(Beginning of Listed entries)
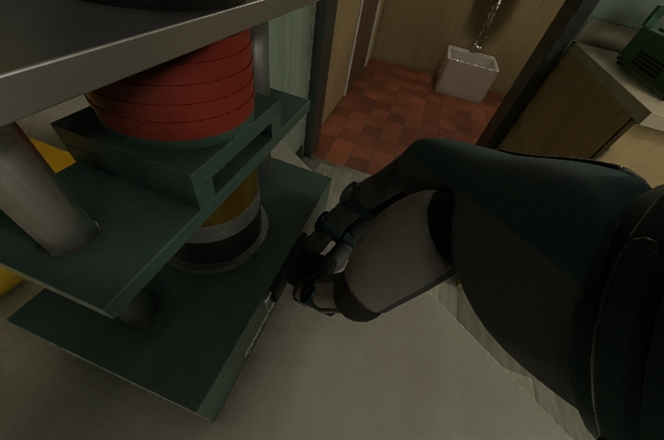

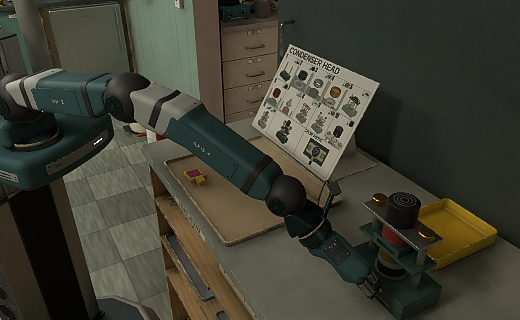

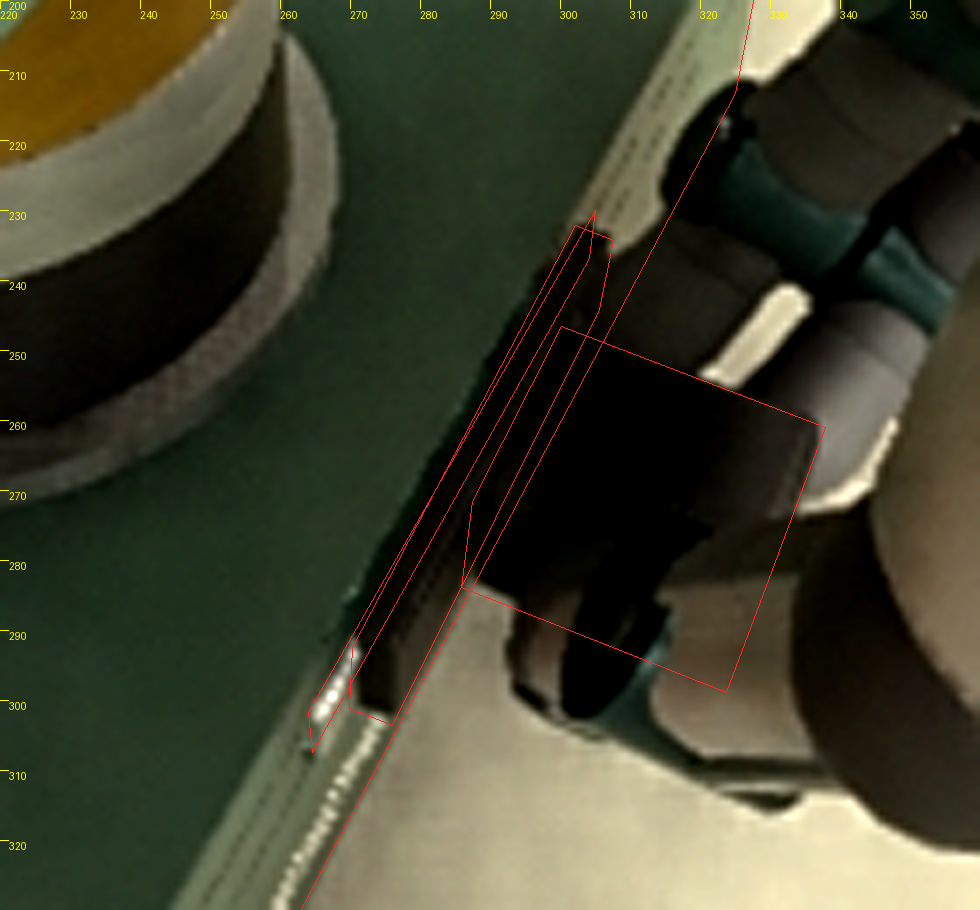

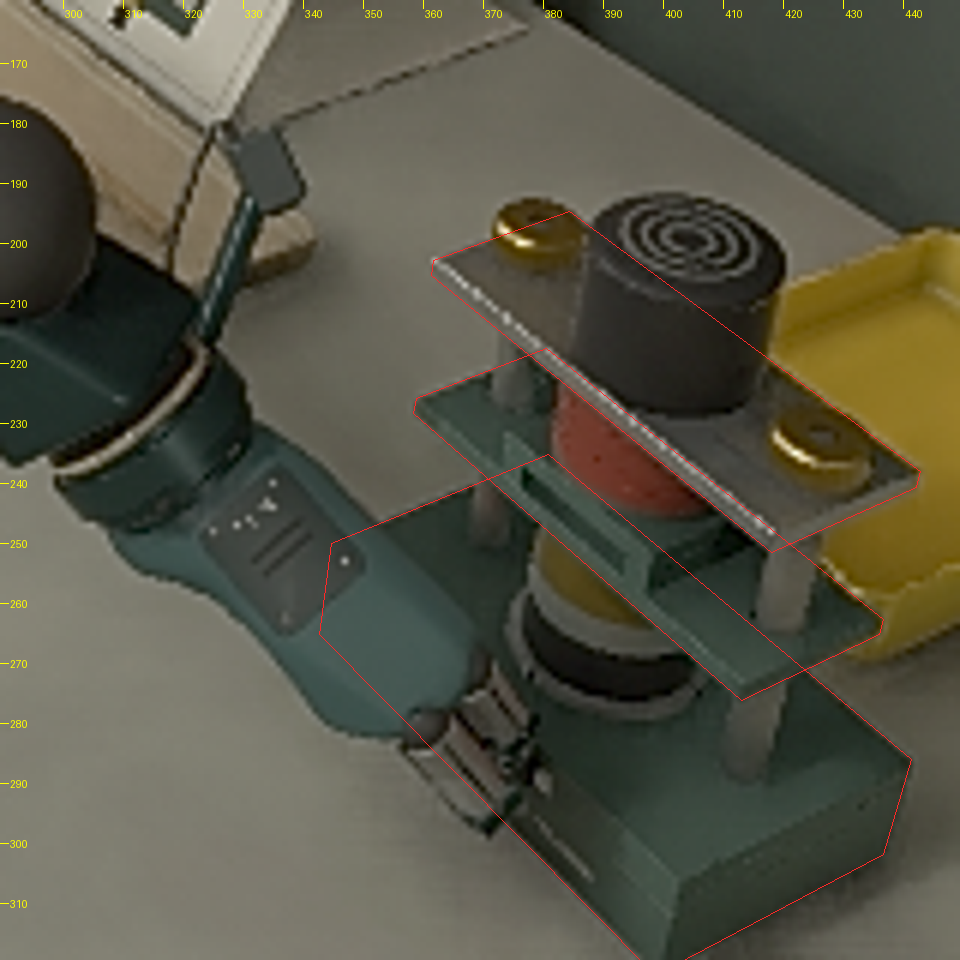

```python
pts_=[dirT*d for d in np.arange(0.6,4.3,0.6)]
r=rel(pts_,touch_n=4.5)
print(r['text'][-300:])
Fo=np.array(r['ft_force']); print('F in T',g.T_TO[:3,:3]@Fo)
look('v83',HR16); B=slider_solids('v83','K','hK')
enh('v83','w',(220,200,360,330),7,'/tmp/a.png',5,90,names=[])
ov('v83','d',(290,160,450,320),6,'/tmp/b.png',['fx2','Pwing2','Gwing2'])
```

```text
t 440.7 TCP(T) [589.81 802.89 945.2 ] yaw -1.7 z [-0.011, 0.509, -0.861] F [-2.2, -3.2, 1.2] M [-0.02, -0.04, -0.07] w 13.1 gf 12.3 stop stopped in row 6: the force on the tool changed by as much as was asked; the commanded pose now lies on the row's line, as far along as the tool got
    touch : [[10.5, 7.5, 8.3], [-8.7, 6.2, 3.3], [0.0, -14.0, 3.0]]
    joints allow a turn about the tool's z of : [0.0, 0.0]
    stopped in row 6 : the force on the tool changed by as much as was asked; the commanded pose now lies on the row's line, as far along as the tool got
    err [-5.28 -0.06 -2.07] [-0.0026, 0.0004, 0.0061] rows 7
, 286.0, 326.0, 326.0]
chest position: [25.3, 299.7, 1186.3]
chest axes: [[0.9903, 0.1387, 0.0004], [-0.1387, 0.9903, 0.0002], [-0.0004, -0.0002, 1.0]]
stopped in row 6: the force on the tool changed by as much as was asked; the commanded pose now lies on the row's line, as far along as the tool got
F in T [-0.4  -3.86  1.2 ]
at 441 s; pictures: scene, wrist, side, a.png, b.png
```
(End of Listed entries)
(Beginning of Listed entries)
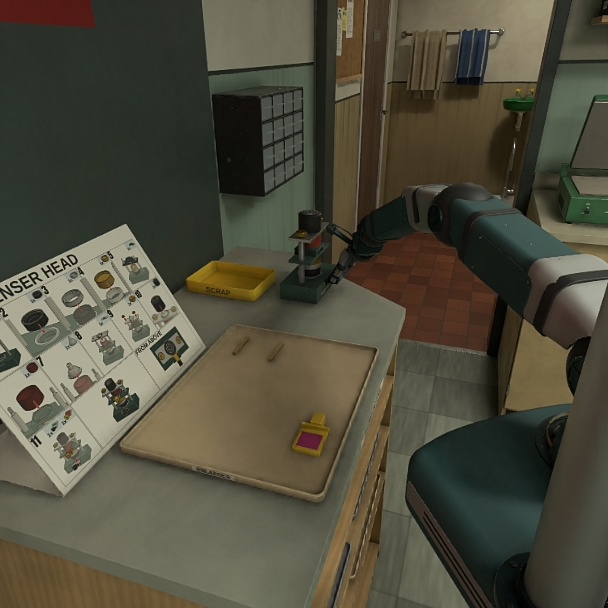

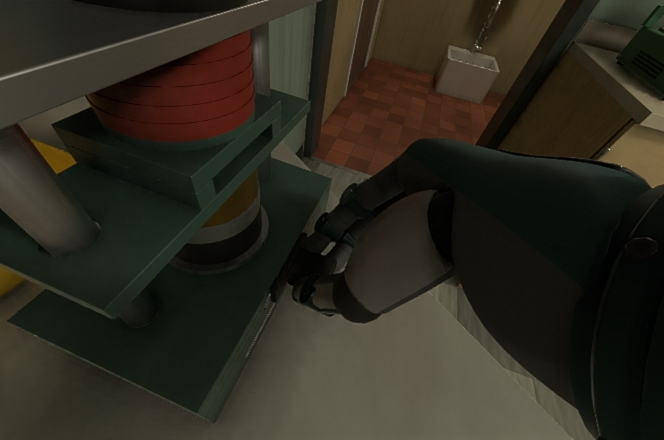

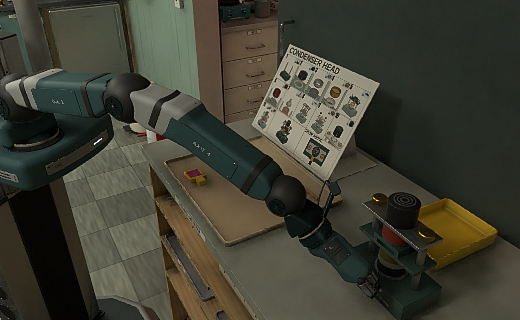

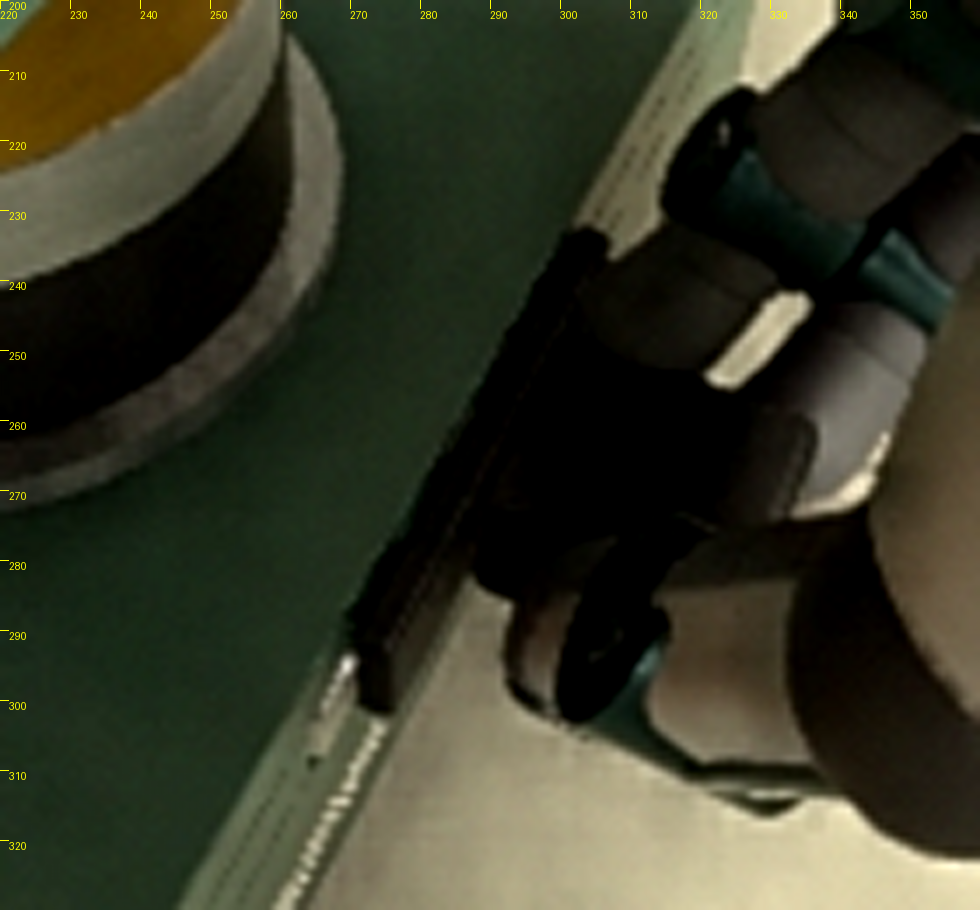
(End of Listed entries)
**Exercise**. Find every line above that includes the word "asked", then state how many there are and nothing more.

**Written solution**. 3